The second would go through letting Messi out, whose salary weight is around 70 million gross per year. A measure that has not been valued, as has been seen when the club refused to let the Argentine leave after announcing his frustrated departure. Messi stays and you have to bear his salary weight, so the solution is to lower the salary of his teammates.

Leo Messi during this Friday's game with Argentina.  (EFE)Leo Messi during this Friday's game with Argentina.  (EFE)
Leo Messi during this Friday’s game with Argentina. (EFE)

The ballast of the Espai Barça

During Bartomeu’s tenure, Barcelona has bagged more than 500 million euros in sales (222 with the payment of the Neymar clause to PSG), but the problem is the very high cost of the operations faced with transfers such as Dembelé (140) or Coutinho (160). Spending on salaries and transfer repayments has triggered the debt, and to this has been added another unexpected burden: the Barça space. The financing of the technological project already reaches 815 million euros of expenditure. A problem that punishes even more the battered culé economy.

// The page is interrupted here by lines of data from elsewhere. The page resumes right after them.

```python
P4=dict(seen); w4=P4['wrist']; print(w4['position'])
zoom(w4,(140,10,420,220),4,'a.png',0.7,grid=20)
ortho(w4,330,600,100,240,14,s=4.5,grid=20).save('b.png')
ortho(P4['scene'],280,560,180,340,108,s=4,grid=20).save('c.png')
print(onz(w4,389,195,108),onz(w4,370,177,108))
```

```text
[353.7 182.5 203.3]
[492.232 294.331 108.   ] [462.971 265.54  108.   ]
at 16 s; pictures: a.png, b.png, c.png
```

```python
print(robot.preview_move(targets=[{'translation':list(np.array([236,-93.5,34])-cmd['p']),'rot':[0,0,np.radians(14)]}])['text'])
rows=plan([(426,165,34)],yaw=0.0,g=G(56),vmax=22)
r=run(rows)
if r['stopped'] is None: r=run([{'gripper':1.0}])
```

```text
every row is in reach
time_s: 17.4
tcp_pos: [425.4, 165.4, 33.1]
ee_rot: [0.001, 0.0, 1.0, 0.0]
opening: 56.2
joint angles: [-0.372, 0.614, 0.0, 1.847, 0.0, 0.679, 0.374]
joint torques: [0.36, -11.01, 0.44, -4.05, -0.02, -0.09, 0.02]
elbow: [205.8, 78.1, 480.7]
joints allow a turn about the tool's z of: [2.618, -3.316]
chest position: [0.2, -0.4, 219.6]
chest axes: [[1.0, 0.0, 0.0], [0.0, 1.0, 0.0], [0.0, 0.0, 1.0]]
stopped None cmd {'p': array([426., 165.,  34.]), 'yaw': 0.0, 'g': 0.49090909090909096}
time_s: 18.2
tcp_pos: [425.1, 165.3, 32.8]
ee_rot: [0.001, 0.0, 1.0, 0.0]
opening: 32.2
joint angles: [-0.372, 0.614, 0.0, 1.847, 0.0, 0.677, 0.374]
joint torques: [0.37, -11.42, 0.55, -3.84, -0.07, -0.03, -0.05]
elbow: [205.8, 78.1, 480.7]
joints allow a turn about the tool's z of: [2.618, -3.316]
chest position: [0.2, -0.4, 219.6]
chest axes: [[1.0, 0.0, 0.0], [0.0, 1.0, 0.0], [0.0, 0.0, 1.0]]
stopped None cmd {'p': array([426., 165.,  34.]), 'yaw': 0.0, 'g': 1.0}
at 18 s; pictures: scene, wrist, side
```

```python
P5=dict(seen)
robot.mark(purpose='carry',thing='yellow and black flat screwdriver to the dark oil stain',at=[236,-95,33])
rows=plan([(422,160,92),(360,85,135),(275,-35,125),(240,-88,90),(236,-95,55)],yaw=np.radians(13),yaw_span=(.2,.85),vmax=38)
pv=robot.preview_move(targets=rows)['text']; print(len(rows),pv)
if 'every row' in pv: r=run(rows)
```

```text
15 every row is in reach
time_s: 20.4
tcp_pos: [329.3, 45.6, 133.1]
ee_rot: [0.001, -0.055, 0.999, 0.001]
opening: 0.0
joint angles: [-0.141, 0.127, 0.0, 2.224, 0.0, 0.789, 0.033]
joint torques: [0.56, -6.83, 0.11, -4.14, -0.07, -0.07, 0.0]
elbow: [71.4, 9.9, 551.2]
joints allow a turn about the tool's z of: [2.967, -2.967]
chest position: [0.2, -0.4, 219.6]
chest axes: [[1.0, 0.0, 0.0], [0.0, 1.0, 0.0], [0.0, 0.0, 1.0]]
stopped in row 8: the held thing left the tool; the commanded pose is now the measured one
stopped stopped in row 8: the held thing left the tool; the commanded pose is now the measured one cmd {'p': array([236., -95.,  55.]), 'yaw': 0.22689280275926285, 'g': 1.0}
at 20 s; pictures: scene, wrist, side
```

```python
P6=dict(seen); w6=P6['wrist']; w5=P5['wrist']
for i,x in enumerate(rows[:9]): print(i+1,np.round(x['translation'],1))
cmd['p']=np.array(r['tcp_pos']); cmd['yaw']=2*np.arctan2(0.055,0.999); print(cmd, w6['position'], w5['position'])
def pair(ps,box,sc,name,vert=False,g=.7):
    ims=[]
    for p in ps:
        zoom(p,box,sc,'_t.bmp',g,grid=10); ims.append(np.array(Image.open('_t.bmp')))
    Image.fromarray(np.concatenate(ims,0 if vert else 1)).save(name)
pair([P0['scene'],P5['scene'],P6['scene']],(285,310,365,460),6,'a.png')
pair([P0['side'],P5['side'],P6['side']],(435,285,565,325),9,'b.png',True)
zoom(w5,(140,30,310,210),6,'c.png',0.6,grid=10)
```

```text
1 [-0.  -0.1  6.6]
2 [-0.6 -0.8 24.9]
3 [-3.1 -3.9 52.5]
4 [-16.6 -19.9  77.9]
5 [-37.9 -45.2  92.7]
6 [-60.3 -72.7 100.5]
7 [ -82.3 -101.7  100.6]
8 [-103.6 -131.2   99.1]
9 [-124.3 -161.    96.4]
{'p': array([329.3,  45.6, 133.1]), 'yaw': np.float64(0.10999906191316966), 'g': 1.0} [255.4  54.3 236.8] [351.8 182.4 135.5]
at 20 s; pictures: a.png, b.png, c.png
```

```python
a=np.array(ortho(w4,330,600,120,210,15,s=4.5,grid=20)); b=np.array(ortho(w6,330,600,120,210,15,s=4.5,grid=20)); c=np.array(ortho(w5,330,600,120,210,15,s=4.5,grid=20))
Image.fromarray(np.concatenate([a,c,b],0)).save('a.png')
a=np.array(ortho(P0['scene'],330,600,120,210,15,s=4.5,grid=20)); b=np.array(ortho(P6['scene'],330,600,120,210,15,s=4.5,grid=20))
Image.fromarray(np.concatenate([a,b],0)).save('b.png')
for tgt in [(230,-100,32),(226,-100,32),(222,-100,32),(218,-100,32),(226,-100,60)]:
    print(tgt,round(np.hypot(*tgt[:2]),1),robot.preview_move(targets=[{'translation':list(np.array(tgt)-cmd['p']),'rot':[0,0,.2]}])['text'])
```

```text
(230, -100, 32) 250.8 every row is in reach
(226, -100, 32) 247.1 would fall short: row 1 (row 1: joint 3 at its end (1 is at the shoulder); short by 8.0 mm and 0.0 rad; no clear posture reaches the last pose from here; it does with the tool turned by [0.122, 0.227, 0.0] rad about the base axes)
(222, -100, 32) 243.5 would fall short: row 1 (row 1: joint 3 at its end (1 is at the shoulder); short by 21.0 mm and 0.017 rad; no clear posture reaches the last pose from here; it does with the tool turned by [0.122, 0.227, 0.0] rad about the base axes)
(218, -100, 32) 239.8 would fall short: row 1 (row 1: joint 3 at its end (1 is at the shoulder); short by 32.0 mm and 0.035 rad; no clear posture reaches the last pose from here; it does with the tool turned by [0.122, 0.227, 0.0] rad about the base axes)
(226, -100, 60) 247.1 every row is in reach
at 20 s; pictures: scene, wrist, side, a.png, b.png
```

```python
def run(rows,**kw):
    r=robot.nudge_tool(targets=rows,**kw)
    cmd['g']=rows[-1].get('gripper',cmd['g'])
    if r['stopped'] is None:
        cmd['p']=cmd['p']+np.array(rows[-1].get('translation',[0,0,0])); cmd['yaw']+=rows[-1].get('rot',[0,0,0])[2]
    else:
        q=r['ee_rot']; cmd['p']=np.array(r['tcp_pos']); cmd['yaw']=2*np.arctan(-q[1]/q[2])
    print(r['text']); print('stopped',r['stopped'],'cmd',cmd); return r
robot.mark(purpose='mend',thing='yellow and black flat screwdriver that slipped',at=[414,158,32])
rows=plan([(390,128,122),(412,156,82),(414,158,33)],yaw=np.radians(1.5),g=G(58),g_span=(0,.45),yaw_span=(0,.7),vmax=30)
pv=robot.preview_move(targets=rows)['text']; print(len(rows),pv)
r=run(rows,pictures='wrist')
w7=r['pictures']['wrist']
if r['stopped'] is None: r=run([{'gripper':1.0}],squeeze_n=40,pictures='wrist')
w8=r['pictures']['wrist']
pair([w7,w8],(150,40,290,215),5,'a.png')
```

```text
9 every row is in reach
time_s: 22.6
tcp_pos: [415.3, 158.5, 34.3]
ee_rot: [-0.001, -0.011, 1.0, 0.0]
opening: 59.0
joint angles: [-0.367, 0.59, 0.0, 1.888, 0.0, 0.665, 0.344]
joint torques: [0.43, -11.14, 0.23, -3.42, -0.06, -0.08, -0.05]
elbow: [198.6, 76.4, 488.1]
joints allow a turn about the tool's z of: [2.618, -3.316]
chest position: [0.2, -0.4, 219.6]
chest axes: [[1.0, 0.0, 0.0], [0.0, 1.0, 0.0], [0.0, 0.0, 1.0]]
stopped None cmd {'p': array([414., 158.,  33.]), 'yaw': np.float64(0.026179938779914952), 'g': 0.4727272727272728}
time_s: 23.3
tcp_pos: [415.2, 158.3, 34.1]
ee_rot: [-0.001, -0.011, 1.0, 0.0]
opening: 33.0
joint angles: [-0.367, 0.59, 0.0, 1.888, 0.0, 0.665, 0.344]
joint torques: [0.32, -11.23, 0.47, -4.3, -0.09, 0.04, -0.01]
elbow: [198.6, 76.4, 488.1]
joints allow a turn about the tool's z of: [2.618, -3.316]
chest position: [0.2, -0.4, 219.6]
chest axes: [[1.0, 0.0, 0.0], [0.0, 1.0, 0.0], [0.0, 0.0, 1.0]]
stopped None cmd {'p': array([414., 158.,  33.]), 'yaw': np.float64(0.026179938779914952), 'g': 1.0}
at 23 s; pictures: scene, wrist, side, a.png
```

Barcelona is the tip of the iceberg, for being the club with the highest salary mass. But the rest of the top clubs in Europe are experiencing similar situations. Dortmund has closed this season with losses of 44 million and already announces 75 for next. Its president, Hans-Joachim Watzke, offered a diagnosis shared by all his colleagues: “We will only benefit again if there are no restrictions on attendance at stadiums. We must be patient. Football is extremely difficult to imagine without fans and it is time to endure “. Roma, who lost 204 million this past year, need to enter 140 million and announced a capital increase in June to try to save the club financially.

Real Madrid, however, saved the season because it had planned a profit of 40 million and that cushion saved it from the impact of the pandemic. The whites, who have turned all their expectations into the remodeling of a new Bernabéu that will boost the club’s ordinary income, are considering an austere budget for next season, which would be around 650 million. Something that would not cause a problem with the weight of your salary bill, since capital gains from transfers such as Achraf, Reguilón and Óscar Rodríguez give margin. And in addition, Florentino already closed a salary cut with the staff last year, given the imminent crisis of the pandemic, which allows him to be relieved.